Hostess Munchies
- Product type: Potato chips
- Owner: PepsiCo
- Produced by: Frito–Lay
- Country: Canada
- Introduced: 1935 2024; 2 years ago (revival)
- Discontinued: 1996; 30 years ago (rebranded to Lay's)
- Related brands: Lay's
- Markets: Canada
- Previous owners: Hostess Food Products (1935–59) General Foods (1959–92)
- Website: munchies.ca

= Hostess Potato Chips =

Brand of potato chips

Hostess, also known as Munchies from 2024, is a potato chip brand that was the leading brand in Canada for many years after its creation in 1935. During its heyday, they fended off any attempt to displace them from their commanding position, and maintained their #1 position into the 1980s, even in the face of increased competition from US-based companies entering the Canadian market before eventually leading to a merger with US based Lay's in 1988.

By the early 1990s, Hostess suffered serious brand erosion and competition with the introduction of various "upscale" brands such as Kettle Chips and Miss Vickie's. The brand was replaced by the multi-national Lay's banner in 1996 as part of its major re-branding exercise. As of , the Hostess brand is used only on a few products. The brand was revived in 2024 as Munchies.

==History==
===Beginnings===
Hostess was formed in 1935 when Edward Snyder began cooking chips on his mother's kitchen stove in Breslau, Ontario, outside Kitchener, Ontario. Potato chips remained a fairly small part of the snack food market until the 1950s, when snack foods in general became more widely available. In 1955, Snyder sold his company to E.W. Vanstone, who expanded the company greatly before selling his interest to General Foods in 1959.

Starting in 1981, the chips had new mascots known as the Munchies, that were used for advertisements and appeared on the chip packaging. The Munchies were designed and created by Richard Siu, a Canadian artist. The Munchies were three friendly, goblin-like creatures coloured red, orange, and yellow.

===New chapter===

The back of the bags of the 2007 line of Hostess Potato Chips.

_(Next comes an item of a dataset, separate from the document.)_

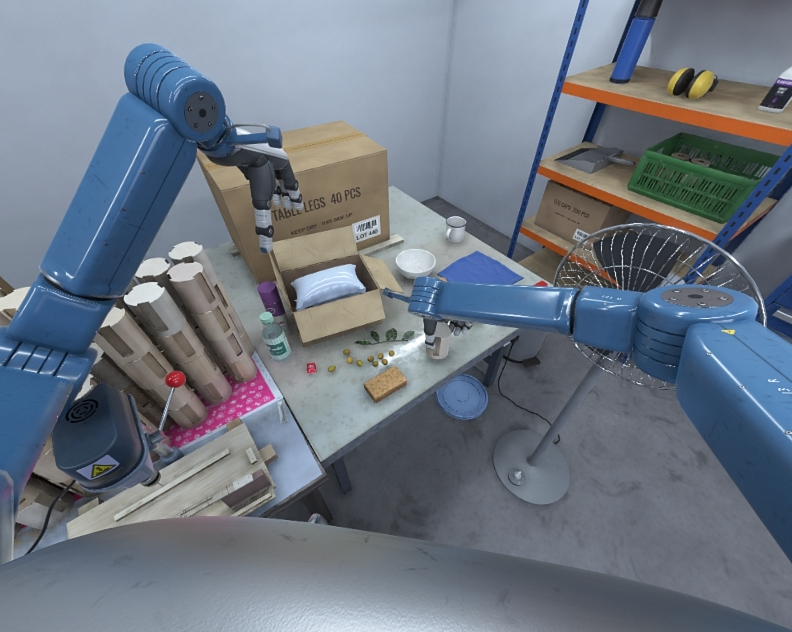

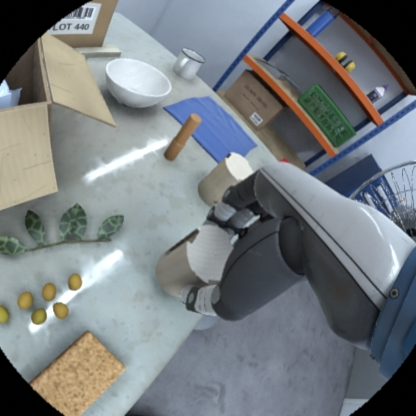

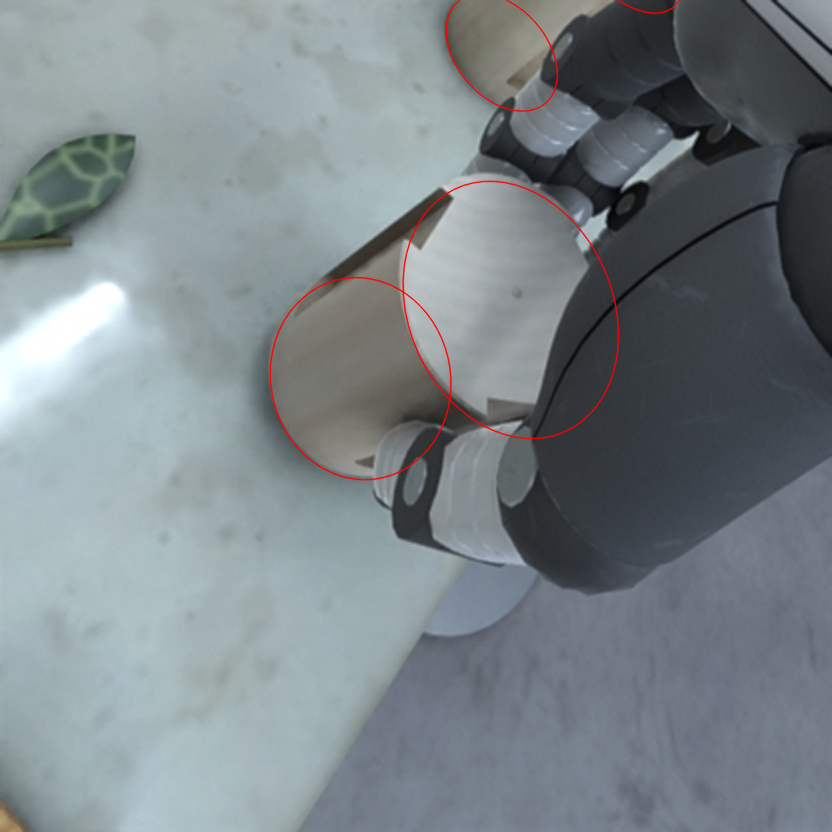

The introduction of corn chips to the market led to a partnership between Hostess and Frito-Lay (owned by PepsiCo) in 1987, bringing Doritos to Canada for the first time (Doritos were in Canada in the late 1970s). This move was followed by the introduction of other Frito Lay brands, including Ruffles, Tostitos and Cheetos (Lay's, Frito Lay's major US chip brand, was already being licensed for Canadian manufacture by another company). Hostess remained the major chip brand in Canada even after the arrangement. The partnership led to a merger in 1988, with the joint company known as Hostess Frito Lay. In 1992, PepsiCo acquired full ownership of Hostess by buying out Kraft General Foods' remaining interest.

===Decline and return===
With the brand popularity falling, it was decided to re-brand the product as Lay's in 1996. This change presented no small amount of difficulty, as the product was already on sale in Canada via a third party. An aggressive advertising campaign by BBDO Canada featuring famous hockey players such as Mark Messier and Eric Lindros launched the "new" brand in 1997, and within eighteen months Lay's was selling twice the volume of products that it had been under the Hostess moniker. Hostess largely disappeared, and the company dropped "Hostess" from its name, becoming Frito Lay Canada.

The only remaining major Hostess retail product was Hickory Sticks, a flavoured potato stick brand which maintains broad distribution on par with other Lay's Canada brands.

In 2021, Frito-Lay reintroduced the salt and vinegar variety of Hickory Sticks in an unusually shaped bag for chips, being wider than it is tall.

In September 2024, Frito-Lay reintroduced the Munchies characters with a new snack brand named Munchies. Unlike Hostess, Munchies also includes tortilla chips and flavoured popcorn in its lineup.

==Marketing==
During its existence, the slogan for Hostess chips was "'Cause when you've got the munchies, nothing else will do. Hostess Potato Chips!"